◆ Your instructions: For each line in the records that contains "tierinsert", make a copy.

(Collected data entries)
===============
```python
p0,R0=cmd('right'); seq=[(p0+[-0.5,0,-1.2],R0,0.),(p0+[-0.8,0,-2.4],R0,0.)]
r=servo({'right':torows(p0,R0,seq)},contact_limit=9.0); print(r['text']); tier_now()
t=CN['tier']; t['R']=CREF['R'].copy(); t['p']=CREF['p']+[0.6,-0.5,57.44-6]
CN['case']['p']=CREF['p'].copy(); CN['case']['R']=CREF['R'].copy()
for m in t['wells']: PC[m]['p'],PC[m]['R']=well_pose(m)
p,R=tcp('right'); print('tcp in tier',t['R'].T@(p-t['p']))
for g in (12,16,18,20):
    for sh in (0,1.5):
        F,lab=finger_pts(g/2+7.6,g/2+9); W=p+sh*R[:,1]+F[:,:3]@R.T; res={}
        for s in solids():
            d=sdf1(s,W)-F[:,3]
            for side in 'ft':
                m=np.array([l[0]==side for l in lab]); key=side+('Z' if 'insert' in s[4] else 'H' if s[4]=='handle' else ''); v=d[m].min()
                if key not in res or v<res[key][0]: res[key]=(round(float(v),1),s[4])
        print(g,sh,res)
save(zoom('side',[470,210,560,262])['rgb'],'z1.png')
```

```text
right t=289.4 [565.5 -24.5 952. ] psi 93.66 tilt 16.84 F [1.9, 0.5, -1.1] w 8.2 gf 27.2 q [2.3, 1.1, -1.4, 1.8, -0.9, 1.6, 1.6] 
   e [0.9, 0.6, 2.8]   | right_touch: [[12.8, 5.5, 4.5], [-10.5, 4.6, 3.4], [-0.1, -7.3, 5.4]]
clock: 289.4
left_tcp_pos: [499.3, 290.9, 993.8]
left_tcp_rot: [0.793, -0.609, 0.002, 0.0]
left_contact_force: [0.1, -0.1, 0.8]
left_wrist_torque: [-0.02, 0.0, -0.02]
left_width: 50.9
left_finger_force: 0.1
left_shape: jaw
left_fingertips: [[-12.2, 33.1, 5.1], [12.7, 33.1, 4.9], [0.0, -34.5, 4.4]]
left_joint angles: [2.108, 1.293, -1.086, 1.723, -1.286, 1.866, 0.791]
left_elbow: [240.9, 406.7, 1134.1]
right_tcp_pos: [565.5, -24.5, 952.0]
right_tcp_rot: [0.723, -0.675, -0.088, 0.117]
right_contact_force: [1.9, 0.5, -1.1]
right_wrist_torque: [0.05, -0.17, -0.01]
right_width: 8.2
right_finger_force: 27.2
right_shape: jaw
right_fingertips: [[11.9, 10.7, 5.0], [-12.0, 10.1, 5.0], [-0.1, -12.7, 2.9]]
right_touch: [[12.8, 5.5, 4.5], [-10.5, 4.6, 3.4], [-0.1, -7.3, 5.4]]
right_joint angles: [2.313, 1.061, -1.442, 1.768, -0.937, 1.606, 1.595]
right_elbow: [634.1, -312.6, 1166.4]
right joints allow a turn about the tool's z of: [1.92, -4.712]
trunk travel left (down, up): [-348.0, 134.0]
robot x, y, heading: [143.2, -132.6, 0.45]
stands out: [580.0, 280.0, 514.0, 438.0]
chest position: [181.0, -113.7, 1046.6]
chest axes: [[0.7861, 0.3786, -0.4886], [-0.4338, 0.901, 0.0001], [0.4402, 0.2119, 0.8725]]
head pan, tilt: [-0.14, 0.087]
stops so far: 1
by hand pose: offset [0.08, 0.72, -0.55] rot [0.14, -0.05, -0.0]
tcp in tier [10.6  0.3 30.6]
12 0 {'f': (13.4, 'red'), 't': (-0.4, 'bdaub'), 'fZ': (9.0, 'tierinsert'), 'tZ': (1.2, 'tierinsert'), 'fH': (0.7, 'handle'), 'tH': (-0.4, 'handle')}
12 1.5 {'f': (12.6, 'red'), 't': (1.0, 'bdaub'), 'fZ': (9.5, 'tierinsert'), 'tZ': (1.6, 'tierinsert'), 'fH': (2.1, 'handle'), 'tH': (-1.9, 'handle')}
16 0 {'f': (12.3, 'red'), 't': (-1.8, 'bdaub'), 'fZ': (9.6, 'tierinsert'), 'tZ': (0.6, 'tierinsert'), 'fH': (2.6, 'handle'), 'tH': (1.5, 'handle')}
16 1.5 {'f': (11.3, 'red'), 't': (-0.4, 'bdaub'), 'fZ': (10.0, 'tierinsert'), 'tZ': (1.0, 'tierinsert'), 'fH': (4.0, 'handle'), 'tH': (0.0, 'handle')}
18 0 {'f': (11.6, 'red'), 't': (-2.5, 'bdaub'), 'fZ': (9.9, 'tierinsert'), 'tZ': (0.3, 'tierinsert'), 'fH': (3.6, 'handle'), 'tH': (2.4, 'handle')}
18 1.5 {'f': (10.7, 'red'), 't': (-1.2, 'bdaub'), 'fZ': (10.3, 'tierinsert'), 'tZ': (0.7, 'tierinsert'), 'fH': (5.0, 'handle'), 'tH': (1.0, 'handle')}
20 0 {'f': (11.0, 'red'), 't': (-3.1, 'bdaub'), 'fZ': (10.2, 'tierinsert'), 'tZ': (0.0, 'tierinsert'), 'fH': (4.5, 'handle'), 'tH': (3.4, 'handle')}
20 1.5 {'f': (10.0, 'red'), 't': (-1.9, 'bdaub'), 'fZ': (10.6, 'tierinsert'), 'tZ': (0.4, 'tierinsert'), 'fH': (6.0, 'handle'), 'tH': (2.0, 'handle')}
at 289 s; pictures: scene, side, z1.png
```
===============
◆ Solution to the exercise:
12 0 {'f': (13.4, 'red'), 't': (-0.4, 'bdaub'), 'fZ': (9.0, 'tierinsert'), 'tZ': (1.2, 'tierinsert'), 'fH': (0.7, 'handle'), 'tH': (-0.4, 'handle')}
12 1.5 {'f': (12.6, 'red'), 't': (1.0, 'bdaub'), 'fZ': (9.5, 'tierinsert'), 'tZ': (1.6, 'tierinsert'), 'fH': (2.1, 'handle'), 'tH': (-1.9, 'handle')}
16 0 {'f': (12.3, 'red'), 't': (-1.8, 'bdaub'), 'fZ': (9.6, 'tierinsert'), 'tZ': (0.6, 'tierinsert'), 'fH': (2.6, 'handle'), 'tH': (1.5, 'handle')}
16 1.5 {'f': (11.3, 'red'), 't': (-0.4, 'bdaub'), 'fZ': (10.0, 'tierinsert'), 'tZ': (1.0, 'tierinsert'), 'fH': (4.0, 'handle'), 'tH': (0.0, 'handle')}
18 0 {'f': (11.6, 'red'), 't': (-2.5, 'bdaub'), 'fZ': (9.9, 'tierinsert'), 'tZ': (0.3, 'tierinsert'), 'fH': (3.6, 'handle'), 'tH': (2.4, 'handle')}
18 1.5 {'f': (10.7, 'red'), 't': (-1.2, 'bdaub'), 'fZ': (10.3, 'tierinsert'), 'tZ': (0.7, 'tierinsert'), 'fH': (5.0, 'handle'), 'tH': (1.0, 'handle')}
20 0 {'f': (11.0, 'red'), 't': (-3.1, 'bdaub'), 'fZ': (10.2, 'tierinsert'), 'tZ': (0.0, 'tierinsert'), 'fH': (4.5, 'handle'), 'tH': (3.4, 'handle')}
20 1.5 {'f': (10.0, 'red'), 't': (-1.9, 'bdaub'), 'fZ': (10.6, 'tierinsert'), 'tZ': (0.4, 'tierinsert'), 'fH': (6.0, 'handle'), 'tH': (2.0, 'handle')}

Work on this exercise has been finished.